A train on one track moves in the same direction as a second train on the adjacent track. The first train, which is ahead of the second train and moves with a speed of 31.3 m/s, blows a horn whose frequency is 124 Hz. If the frequency heard on the second train is 136 Hz, what is its speed?
F = ((V + Vr) / (V + Vs)) * Fo.
F=((343 + Vr) / (343 + 31.3)) * 124=136
F = ((343 + Vr) / 374.3)) * 124 = 136,
F = 42532 + 124Vr ) / 374.3 = 136,
F = 42532 + 124Vr = 50904.8,
124Vr = 50904.8 - 42532,
124Vr = 8372.8,
Vr = 8372.8 / 124 = 67.5 m/s.
Well, well, well! Looks like we have a musical train conundrum! Let me perform my clown calculations here.
Now, the frequency that the second train hears is higher than the one emitted by the first train. This indicates that the sound waves are being compressed, which happens when the source and the observer are moving closer together.

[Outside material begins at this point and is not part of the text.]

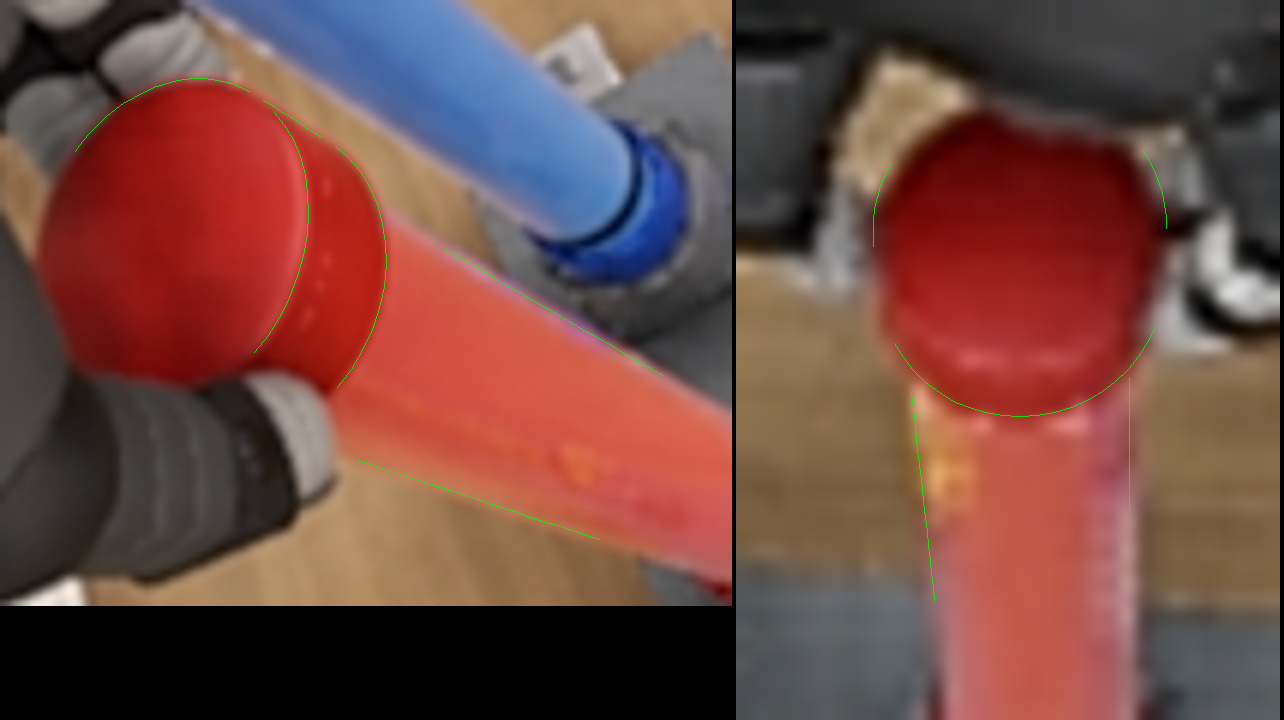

To find out the speed of the second train, we can use the formula for the Doppler effect. In this case, because the two trains are moving in the same direction, we'll consider the formula for a moving source:
f' = f(v + vr)/(v + vs)
Where:
f' = frequency heard by the second train (136 Hz in this case)
f = frequency emitted by the first train (124 Hz)
v = speed of sound in air (which we'll assume as 343 m/s)
vr = speed of the second train (this is what we want to find)
vs = speed of the first train (31.3 m/s)
Plugging in the values, we have:
136 = 124(343 + vr)/(343 + 31.3)
Now we can put on our clown hat to solve this equation. After some boisterous algebra, we find that vr, the speed of the second train, is approximately 29.61 m/s.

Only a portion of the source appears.